As well as a cure, I believe early and correct diagnosis is key, and inspired by TimBowPSP [healthunlocked.com/psp/post...], here is my story.

After my speech became slurred and hesitant In November 2023 I was chatting to my niece over Christmas (who was then a Speech and Language Therapist attached to the NHS) who suggested the possibility of a mini-stroke (my falls due to imbalance started at least two years earlier, which I initially put down to just getting old). She persuaded me to see my GP, who arranged a visit to TIA (Transient ischaemic attack) clinic at my local hospital. The TIA doctor gave me an MRI scan and as she suspected PSP, she referred me to her colleague who 2 months later, in May 2024 confirmed the diagnosis of "Progressive supranuclear palsy with elements of a left Corticobasal syndrome" - I'm assuming this means I have sub-type/variant PSP-CBS? When I have my six-monthly follow-up in February 2025, this question is top of my list of questions to ask. I'm beginning to learn that actual symptoms may vary between variants. To this end, I would be grateful if, where known, patients and carers would always include the variant when they talk about PSP.

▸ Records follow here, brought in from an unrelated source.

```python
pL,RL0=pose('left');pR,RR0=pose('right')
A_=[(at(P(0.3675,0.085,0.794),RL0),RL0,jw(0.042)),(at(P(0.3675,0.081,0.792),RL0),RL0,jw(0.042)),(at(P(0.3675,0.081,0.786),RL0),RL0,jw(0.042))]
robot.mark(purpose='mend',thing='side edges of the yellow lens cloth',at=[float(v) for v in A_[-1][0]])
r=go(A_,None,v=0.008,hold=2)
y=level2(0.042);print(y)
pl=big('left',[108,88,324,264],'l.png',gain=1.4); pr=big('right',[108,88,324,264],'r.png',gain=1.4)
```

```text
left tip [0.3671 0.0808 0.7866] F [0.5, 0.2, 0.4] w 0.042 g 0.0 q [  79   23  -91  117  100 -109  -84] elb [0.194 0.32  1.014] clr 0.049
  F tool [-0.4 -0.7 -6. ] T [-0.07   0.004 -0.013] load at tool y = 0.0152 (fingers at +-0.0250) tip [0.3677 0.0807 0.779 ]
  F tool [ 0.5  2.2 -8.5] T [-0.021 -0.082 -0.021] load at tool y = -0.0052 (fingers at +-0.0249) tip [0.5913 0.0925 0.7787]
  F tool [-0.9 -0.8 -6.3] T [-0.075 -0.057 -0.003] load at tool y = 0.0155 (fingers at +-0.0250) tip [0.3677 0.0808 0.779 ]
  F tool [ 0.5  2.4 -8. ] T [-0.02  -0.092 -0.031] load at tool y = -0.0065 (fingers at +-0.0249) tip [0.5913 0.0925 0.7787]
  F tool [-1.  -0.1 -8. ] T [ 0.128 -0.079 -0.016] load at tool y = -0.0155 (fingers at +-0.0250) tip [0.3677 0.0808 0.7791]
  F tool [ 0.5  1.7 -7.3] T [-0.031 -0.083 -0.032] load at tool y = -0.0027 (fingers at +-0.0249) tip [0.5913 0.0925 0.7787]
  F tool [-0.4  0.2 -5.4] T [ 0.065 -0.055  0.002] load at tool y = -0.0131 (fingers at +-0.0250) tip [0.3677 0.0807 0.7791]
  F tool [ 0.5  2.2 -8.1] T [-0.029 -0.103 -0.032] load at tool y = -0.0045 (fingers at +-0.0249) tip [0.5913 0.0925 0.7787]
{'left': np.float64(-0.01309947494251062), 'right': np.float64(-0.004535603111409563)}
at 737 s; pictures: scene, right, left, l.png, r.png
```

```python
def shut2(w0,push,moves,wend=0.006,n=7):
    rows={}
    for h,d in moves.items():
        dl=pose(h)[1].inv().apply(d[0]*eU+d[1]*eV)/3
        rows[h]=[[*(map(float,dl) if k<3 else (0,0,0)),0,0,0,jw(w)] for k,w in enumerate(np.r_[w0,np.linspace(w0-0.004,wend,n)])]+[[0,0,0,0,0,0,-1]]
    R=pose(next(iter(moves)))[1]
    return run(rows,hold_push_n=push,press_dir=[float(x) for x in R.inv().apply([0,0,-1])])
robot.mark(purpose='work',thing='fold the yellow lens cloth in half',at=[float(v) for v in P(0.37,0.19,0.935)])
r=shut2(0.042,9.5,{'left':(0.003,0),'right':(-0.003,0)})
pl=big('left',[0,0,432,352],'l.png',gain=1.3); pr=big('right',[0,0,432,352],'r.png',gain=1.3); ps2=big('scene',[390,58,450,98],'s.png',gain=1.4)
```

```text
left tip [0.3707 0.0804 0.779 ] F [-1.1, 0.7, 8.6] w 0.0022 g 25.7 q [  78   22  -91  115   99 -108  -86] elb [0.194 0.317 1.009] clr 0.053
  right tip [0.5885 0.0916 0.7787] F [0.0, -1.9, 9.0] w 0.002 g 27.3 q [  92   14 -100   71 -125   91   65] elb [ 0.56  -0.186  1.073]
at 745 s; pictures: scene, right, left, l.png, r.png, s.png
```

Thus, unlike many others on this forum, I was initially came through a mis-diagnosis of a mini-stroke as opposed to the Parkinson's route. I am forever grateful to the TIA specialist who mistakenly thought I fell over backwards (if anything I tend to fall to my weaker left side) as this possibly shortened the correct PSP diagnosis. TIP: if you suspect imbalance leading to falls, especially in connection with the involuntary movement of the head when asked to look up or down or left or right (something I also suffer from), insist on an MRI scan straight away, and if necessary, ask ask for second opinion. (Loss of balance and falling affects many people with Parkinson’s and the problem tends to increase over time. But everyone’s experience of Parkinson’s is different, so you may not have these difficulties.)

Memory: My memory has always been bad. But I retain a lot of historical knowledge and always do well in (TV) quizzes.

Spatial awareness: After driving into a kerb, shortly before Xmas 2023, and mis-judging a roundabout, shortly after Xmas 2023, (fortunately no-one was hurt) I have not driven since.

Typing and handwriting suddenly deteriorated around early Spring 2024. With typing, as I have said before, I make frequent mistakes, despite typing ever so slowly. It has taken me more than four hours to type this post, as I like to get things right.

I suffer from bladder incontinence and constipation, and again as I have said before, I take extra fibre in the form of Macrogol / Strigol / CosmoCol to help with my constipation, but finding the right amount to take is problematic.

Mobility: I have difficultly getting into and out of bed and moving in bed, but otherwise have no mobility problems. I can still walk unaided, but my wife links arms with me in case I fall. I have fallen once every week on average.

Exercise: I am a firm believer in exercise and I urge all patients to follow the regime set by your physiotherapist, as I believe this will delay the inevitable.

Apathy - all I want to do now is watch TV. I have lost all interest in maintaining my website and completing my family history (about 95% complete).

Swallowing: No swallowing issues as yet but I have been coughing a bit of late, fortunately not while eating food.

Vitamins: Ever since Covid reared its ugly head, I have been taking Vitamin D regularly (2000 mg daily), as well Magnesium and B1 Thiamin recommended by others. I believe my PSP symptoms are only mild/being held at bay, but only time will tell.

In the words of TimbowPSP, please stay positive.